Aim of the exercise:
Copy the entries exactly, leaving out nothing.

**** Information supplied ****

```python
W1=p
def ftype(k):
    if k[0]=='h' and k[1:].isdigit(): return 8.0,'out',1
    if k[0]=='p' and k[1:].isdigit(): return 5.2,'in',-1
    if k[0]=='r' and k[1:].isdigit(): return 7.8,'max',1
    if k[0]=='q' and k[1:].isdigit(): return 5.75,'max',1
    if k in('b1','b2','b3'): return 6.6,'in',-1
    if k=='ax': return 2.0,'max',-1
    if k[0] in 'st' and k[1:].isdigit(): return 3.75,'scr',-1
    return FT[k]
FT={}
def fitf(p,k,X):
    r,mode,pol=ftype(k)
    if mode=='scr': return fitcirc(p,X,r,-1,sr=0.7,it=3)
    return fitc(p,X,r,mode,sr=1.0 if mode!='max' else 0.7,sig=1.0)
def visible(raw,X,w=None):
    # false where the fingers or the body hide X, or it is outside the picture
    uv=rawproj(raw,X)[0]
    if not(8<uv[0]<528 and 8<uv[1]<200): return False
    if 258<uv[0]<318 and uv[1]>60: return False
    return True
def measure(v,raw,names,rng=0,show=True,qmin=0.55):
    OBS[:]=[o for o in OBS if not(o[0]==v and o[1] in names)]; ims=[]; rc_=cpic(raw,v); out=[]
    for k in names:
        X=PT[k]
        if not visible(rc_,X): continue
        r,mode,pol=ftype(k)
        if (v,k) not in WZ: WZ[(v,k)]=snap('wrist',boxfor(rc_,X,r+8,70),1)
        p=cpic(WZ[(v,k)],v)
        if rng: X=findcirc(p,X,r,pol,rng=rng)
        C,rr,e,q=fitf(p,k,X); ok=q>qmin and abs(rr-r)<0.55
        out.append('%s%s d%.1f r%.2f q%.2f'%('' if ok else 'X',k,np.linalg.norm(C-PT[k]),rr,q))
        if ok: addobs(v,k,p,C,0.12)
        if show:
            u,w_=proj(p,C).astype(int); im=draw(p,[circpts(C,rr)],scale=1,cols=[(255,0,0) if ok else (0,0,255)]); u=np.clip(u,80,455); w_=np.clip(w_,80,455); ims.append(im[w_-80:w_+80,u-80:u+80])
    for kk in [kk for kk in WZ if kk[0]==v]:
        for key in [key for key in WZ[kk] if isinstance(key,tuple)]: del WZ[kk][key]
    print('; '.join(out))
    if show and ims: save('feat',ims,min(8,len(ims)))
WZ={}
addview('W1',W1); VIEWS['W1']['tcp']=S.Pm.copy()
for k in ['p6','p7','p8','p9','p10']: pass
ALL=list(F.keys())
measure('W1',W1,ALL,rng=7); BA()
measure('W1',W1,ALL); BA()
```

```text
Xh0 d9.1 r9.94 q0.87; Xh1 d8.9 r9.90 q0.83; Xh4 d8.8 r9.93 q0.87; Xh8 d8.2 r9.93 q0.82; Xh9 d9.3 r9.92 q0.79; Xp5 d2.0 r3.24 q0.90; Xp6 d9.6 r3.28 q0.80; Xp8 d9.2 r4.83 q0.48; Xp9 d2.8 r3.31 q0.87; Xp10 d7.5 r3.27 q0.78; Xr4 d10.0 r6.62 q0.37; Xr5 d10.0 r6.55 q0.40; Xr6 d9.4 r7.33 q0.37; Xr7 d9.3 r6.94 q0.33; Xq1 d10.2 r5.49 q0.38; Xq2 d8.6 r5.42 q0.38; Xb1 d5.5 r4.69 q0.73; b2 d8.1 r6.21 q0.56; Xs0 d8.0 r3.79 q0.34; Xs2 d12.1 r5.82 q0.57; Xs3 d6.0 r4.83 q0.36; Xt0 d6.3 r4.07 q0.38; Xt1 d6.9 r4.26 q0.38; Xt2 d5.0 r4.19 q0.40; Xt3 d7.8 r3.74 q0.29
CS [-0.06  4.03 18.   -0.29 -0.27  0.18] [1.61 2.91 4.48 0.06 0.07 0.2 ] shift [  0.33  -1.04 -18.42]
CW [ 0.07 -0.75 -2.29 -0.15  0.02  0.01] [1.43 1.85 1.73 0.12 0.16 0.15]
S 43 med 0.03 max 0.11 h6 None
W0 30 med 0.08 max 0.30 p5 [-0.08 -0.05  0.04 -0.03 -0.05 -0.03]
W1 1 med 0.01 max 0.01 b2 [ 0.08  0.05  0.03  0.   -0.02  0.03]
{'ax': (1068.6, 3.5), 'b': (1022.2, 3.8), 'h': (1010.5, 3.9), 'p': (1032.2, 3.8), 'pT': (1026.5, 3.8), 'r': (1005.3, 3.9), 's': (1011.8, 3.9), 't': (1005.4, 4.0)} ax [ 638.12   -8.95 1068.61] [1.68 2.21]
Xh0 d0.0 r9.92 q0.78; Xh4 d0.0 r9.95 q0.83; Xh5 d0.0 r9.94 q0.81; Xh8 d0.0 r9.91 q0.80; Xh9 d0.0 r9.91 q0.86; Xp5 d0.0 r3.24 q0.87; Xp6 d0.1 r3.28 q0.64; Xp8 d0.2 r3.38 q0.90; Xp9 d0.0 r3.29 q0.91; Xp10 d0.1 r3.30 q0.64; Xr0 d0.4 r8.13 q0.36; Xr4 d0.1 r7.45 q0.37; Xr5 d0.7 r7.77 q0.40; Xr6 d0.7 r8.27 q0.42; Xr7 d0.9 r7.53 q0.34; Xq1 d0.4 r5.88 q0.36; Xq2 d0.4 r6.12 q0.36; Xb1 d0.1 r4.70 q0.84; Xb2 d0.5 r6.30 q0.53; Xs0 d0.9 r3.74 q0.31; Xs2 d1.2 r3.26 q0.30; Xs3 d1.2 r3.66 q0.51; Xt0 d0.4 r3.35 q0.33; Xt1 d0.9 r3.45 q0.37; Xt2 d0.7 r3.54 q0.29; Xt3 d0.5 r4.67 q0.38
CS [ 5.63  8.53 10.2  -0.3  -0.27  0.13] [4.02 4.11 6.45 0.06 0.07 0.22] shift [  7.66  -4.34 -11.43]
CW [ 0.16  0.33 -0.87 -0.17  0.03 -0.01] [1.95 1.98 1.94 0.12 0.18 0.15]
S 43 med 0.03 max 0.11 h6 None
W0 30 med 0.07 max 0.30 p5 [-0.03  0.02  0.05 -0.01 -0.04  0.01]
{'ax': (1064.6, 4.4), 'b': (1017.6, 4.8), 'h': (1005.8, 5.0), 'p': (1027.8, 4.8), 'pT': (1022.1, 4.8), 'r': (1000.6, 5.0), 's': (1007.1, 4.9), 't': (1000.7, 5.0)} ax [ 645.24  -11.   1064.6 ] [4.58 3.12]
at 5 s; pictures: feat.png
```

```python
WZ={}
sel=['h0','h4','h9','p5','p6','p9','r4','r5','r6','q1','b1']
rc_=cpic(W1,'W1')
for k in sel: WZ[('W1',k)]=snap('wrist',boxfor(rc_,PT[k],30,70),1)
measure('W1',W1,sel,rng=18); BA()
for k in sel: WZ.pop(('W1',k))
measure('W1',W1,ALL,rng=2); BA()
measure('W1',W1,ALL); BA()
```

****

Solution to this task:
```python
W1=p
def ftype(k):
    if k[0]=='h' and k[1:].isdigit(): return 8.0,'out',1
    if k[0]=='p' and k[1:].isdigit(): return 5.2,'in',-1
    if k[0]=='r' and k[1:].isdigit(): return 7.8,'max',1
    if k[0]=='q' and k[1:].isdigit(): return 5.75,'max',1
    if k in('b1','b2','b3'): return 6.6,'in',-1
    if k=='ax': return 2.0,'max',-1
    if k[0] in 'st' and k[1:].isdigit(): return 3.75,'scr',-1
    return FT[k]
FT={}
def fitf(p,k,X):
    r,mode,pol=ftype(k)
    if mode=='scr': return fitcirc(p,X,r,-1,sr=0.7,it=3)
    return fitc(p,X,r,mode,sr=1.0 if mode!='max' else 0.7,sig=1.0)
def visible(raw,X,w=None):
    # false where the fingers or the body hide X, or it is outside the picture
    uv=rawproj(raw,X)[0]
    if not(8<uv[0]<528 and 8<uv[1]<200): return False
    if 258<uv[0]<318 and uv[1]>60: return False
    return True
def measure(v,raw,names,rng=0,show=True,qmin=0.55):
    OBS[:]=[o for o in OBS if not(o[0]==v and o[1] in names)]; ims=[]; rc_=cpic(raw,v); out=[]
    for k in names:
        X=PT[k]
        if not visible(rc_,X): continue
        r,mode,pol=ftype(k)
        if (v,k) not in WZ: WZ[(v,k)]=snap('wrist',boxfor(rc_,X,r+8,70),1)
        p=cpic(WZ[(v,k)],v)
        if rng: X=findcirc(p,X,r,pol,rng=rng)
        C,rr,e,q=fitf(p,k,X); ok=q>qmin and abs(rr-r)<0.55
        out.append('%s%s d%.1f r%.2f q%.2f'%('' if ok else 'X',k,np.linalg.norm(C-PT[k]),rr,q))
        if ok: addobs(v,k,p,C,0.12)
        if show:
            u,w_=proj(p,C).astype(int); im=draw(p,[circpts(C,rr)],scale=1,cols=[(255,0,0) if ok else (0,0,255)]); u=np.clip(u,80,455); w_=np.clip(w_,80,455); ims.append(im[w_-80:w_+80,u-80:u+80])
    for kk in [kk for kk in WZ if kk[0]==v]:
        for key in [key for key in WZ[kk] if isinstance(key,tuple)]: del WZ[kk][key]
    print('; '.join(out))
    if show and ims: save('feat',ims,min(8,len(ims)))
WZ={}
addview('W1',W1); VIEWS['W1']['tcp']=S.Pm.copy()
for k in ['p6','p7','p8','p9','p10']: pass
ALL=list(F.keys())
measure('W1',W1,ALL,rng=7); BA()
measure('W1',W1,ALL); BA()
```

```text
Xh0 d9.1 r9.94 q0.87; Xh1 d8.9 r9.90 q0.83; Xh4 d8.8 r9.93 q0.87; Xh8 d8.2 r9.93 q0.82; Xh9 d9.3 r9.92 q0.79; Xp5 d2.0 r3.24 q0.90; Xp6 d9.6 r3.28 q0.80; Xp8 d9.2 r4.83 q0.48; Xp9 d2.8 r3.31 q0.87; Xp10 d7.5 r3.27 q0.78; Xr4 d10.0 r6.62 q0.37; Xr5 d10.0 r6.55 q0.40; Xr6 d9.4 r7.33 q0.37; Xr7 d9.3 r6.94 q0.33; Xq1 d10.2 r5.49 q0.38; Xq2 d8.6 r5.42 q0.38; Xb1 d5.5 r4.69 q0.73; b2 d8.1 r6.21 q0.56; Xs0 d8.0 r3.79 q0.34; Xs2 d12.1 r5.82 q0.57; Xs3 d6.0 r4.83 q0.36; Xt0 d6.3 r4.07 q0.38; Xt1 d6.9 r4.26 q0.38; Xt2 d5.0 r4.19 q0.40; Xt3 d7.8 r3.74 q0.29
CS [-0.06  4.03 18.   -0.29 -0.27  0.18] [1.61 2.91 4.48 0.06 0.07 0.2 ] shift [  0.33  -1.04 -18.42]
CW [ 0.07 -0.75 -2.29 -0.15  0.02  0.01] [1.43 1.85 1.73 0.12 0.16 0.15]
S 43 med 0.03 max 0.11 h6 None
W0 30 med 0.08 max 0.30 p5 [-0.08 -0.05  0.04 -0.03 -0.05 -0.03]
W1 1 med 0.01 max 0.01 b2 [ 0.08  0.05  0.03  0.   -0.02  0.03]
{'ax': (1068.6, 3.5), 'b': (1022.2, 3.8), 'h': (1010.5, 3.9), 'p': (1032.2, 3.8), 'pT': (1026.5, 3.8), 'r': (1005.3, 3.9), 's': (1011.8, 3.9), 't': (1005.4, 4.0)} ax [ 638.12   -8.95 1068.61] [1.68 2.21]
Xh0 d0.0 r9.92 q0.78; Xh4 d0.0 r9.95 q0.83; Xh5 d0.0 r9.94 q0.81; Xh8 d0.0 r9.91 q0.80; Xh9 d0.0 r9.91 q0.86; Xp5 d0.0 r3.24 q0.87; Xp6 d0.1 r3.28 q0.64; Xp8 d0.2 r3.38 q0.90; Xp9 d0.0 r3.29 q0.91; Xp10 d0.1 r3.30 q0.64; Xr0 d0.4 r8.13 q0.36; Xr4 d0.1 r7.45 q0.37; Xr5 d0.7 r7.77 q0.40; Xr6 d0.7 r8.27 q0.42; Xr7 d0.9 r7.53 q0.34; Xq1 d0.4 r5.88 q0.36; Xq2 d0.4 r6.12 q0.36; Xb1 d0.1 r4.70 q0.84; Xb2 d0.5 r6.30 q0.53; Xs0 d0.9 r3.74 q0.31; Xs2 d1.2 r3.26 q0.30; Xs3 d1.2 r3.66 q0.51; Xt0 d0.4 r3.35 q0.33; Xt1 d0.9 r3.45 q0.37; Xt2 d0.7 r3.54 q0.29; Xt3 d0.5 r4.67 q0.38
CS [ 5.63  8.53 10.2  -0.3  -0.27  0.13] [4.02 4.11 6.45 0.06 0.07 0.22] shift [  7.66  -4.34 -11.43]
CW [ 0.16  0.33 -0.87 -0.17  0.03 -0.01] [1.95 1.98 1.94 0.12 0.18 0.15]
S 43 med 0.03 max 0.11 h6 None
W0 30 med 0.07 max 0.30 p5 [-0.03  0.02  0.05 -0.01 -0.04  0.01]
{'ax': (1064.6, 4.4), 'b': (1017.6, 4.8), 'h': (1005.8, 5.0), 'p': (1027.8, 4.8), 'pT': (1022.1, 4.8), 'r': (1000.6, 5.0), 's': (1007.1, 4.9), 't': (1000.7, 5.0)} ax [ 645.24  -11.   1064.6 ] [4.58 3.12]
at 5 s; pictures: feat.png
```

```python
WZ={}
sel=['h0','h4','h9','p5','p6','p9','r4','r5','r6','q1','b1']
rc_=cpic(W1,'W1')
for k in sel: WZ[('W1',k)]=snap('wrist',boxfor(rc_,PT[k],30,70),1)
measure('W1',W1,sel,rng=18); BA()
for k in sel: WZ.pop(('W1',k))
measure('W1',W1,ALL,rng=2); BA()
measure('W1',W1,ALL); BA()
```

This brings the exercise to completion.